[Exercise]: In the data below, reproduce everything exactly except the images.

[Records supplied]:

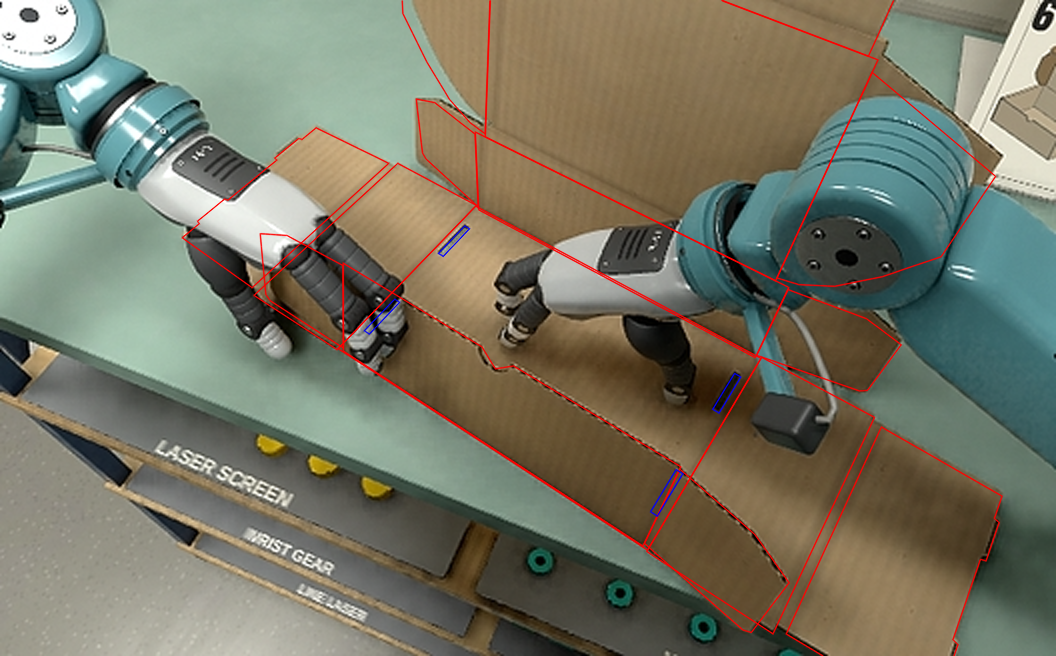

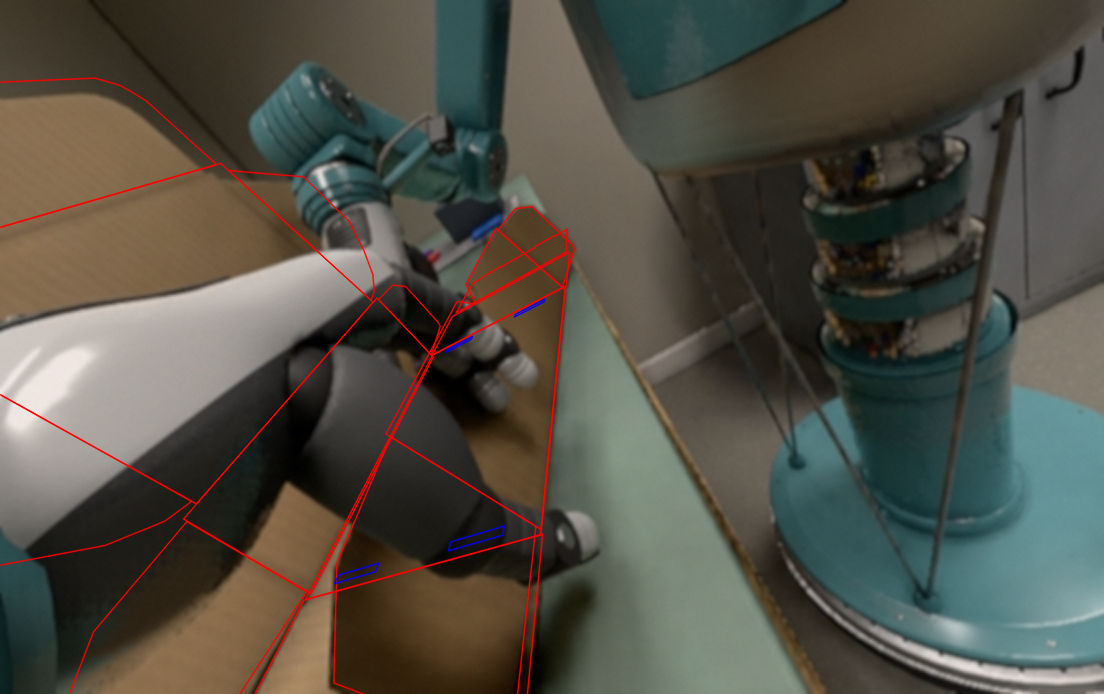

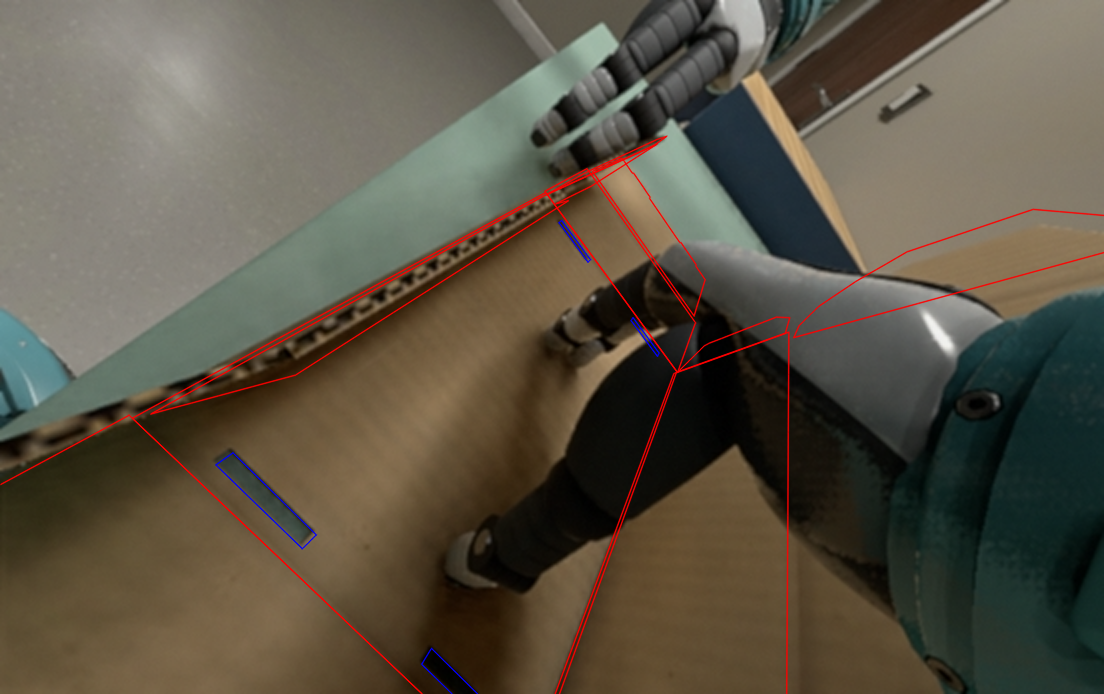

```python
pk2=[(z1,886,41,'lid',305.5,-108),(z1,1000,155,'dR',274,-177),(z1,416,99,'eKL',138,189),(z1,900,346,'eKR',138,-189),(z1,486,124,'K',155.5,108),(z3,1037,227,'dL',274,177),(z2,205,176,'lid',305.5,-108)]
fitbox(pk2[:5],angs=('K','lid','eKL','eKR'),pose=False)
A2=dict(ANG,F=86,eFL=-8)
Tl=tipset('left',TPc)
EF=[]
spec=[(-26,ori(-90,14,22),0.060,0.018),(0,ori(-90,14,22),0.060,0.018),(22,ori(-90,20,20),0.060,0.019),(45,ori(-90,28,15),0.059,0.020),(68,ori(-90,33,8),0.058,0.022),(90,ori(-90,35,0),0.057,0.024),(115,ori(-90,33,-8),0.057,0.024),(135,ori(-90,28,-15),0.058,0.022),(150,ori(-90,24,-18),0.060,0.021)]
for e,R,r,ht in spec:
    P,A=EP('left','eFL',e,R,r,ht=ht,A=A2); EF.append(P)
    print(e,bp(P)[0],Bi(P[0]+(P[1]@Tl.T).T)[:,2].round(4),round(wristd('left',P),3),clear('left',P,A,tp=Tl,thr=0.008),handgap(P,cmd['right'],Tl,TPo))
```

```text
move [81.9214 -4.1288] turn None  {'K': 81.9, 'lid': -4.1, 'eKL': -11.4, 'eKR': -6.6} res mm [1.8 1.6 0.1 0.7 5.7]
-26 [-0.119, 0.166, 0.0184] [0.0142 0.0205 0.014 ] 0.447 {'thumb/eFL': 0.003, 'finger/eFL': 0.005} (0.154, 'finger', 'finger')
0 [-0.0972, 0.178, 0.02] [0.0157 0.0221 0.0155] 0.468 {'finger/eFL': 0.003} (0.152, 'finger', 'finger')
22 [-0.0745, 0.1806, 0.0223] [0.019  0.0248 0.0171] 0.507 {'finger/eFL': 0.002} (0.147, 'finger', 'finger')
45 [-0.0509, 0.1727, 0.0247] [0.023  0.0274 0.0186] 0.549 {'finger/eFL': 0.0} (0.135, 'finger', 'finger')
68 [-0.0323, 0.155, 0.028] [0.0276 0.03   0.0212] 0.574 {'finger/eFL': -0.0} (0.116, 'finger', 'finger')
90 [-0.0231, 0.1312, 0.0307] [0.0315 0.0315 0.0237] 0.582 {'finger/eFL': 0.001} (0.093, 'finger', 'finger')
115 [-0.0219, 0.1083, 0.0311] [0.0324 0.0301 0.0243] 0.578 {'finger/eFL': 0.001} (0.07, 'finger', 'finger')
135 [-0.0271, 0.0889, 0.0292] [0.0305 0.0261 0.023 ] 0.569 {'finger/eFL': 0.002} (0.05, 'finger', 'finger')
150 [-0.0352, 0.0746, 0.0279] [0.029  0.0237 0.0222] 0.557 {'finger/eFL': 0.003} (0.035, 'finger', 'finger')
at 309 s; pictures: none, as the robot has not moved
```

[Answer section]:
```python
pk2=[(z1,886,41,'lid',305.5,-108),(z1,1000,155,'dR',274,-177),(z1,416,99,'eKL',138,189),(z1,900,346,'eKR',138,-189),(z1,486,124,'K',155.5,108),(z3,1037,227,'dL',274,177),(z2,205,176,'lid',305.5,-108)]
fitbox(pk2[:5],angs=('K','lid','eKL','eKR'),pose=False)
A2=dict(ANG,F=86,eFL=-8)
Tl=tipset('left',TPc)
EF=[]
spec=[(-26,ori(-90,14,22),0.060,0.018),(0,ori(-90,14,22),0.060,0.018),(22,ori(-90,20,20),0.060,0.019),(45,ori(-90,28,15),0.059,0.020),(68,ori(-90,33,8),0.058,0.022),(90,ori(-90,35,0),0.057,0.024),(115,ori(-90,33,-8),0.057,0.024),(135,ori(-90,28,-15),0.058,0.022),(150,ori(-90,24,-18),0.060,0.021)]
for e,R,r,ht in spec:
    P,A=EP('left','eFL',e,R,r,ht=ht,A=A2); EF.append(P)
    print(e,bp(P)[0],Bi(P[0]+(P[1]@Tl.T).T)[:,2].round(4),round(wristd('left',P),3),clear('left',P,A,tp=Tl,thr=0.008),handgap(P,cmd['right'],Tl,TPo))
```

```text
move [81.9214 -4.1288] turn None  {'K': 81.9, 'lid': -4.1, 'eKL': -11.4, 'eKR': -6.6} res mm [1.8 1.6 0.1 0.7 5.7]
-26 [-0.119, 0.166, 0.0184] [0.0142 0.0205 0.014 ] 0.447 {'thumb/eFL': 0.003, 'finger/eFL': 0.005} (0.154, 'finger', 'finger')
0 [-0.0972, 0.178, 0.02] [0.0157 0.0221 0.0155] 0.468 {'finger/eFL': 0.003} (0.152, 'finger', 'finger')
22 [-0.0745, 0.1806, 0.0223] [0.019  0.0248 0.0171] 0.507 {'finger/eFL': 0.002} (0.147, 'finger', 'finger')
45 [-0.0509, 0.1727, 0.0247] [0.023  0.0274 0.0186] 0.549 {'finger/eFL': 0.0} (0.135, 'finger', 'finger')
68 [-0.0323, 0.155, 0.028] [0.0276 0.03   0.0212] 0.574 {'finger/eFL': -0.0} (0.116, 'finger', 'finger')
90 [-0.0231, 0.1312, 0.0307] [0.0315 0.0315 0.0237] 0.582 {'finger/eFL': 0.001} (0.093, 'finger', 'finger')
115 [-0.0219, 0.1083, 0.0311] [0.0324 0.0301 0.0243] 0.578 {'finger/eFL': 0.001} (0.07, 'finger', 'finger')
135 [-0.0271, 0.0889, 0.0292] [0.0305 0.0261 0.023 ] 0.569 {'finger/eFL': 0.002} (0.05, 'finger', 'finger')
150 [-0.0352, 0.0746, 0.0279] [0.029  0.0237 0.0222] 0.557 {'finger/eFL': 0.003} (0.035, 'finger', 'finger')
at 309 s; pictures: none, as the robot has not moved
```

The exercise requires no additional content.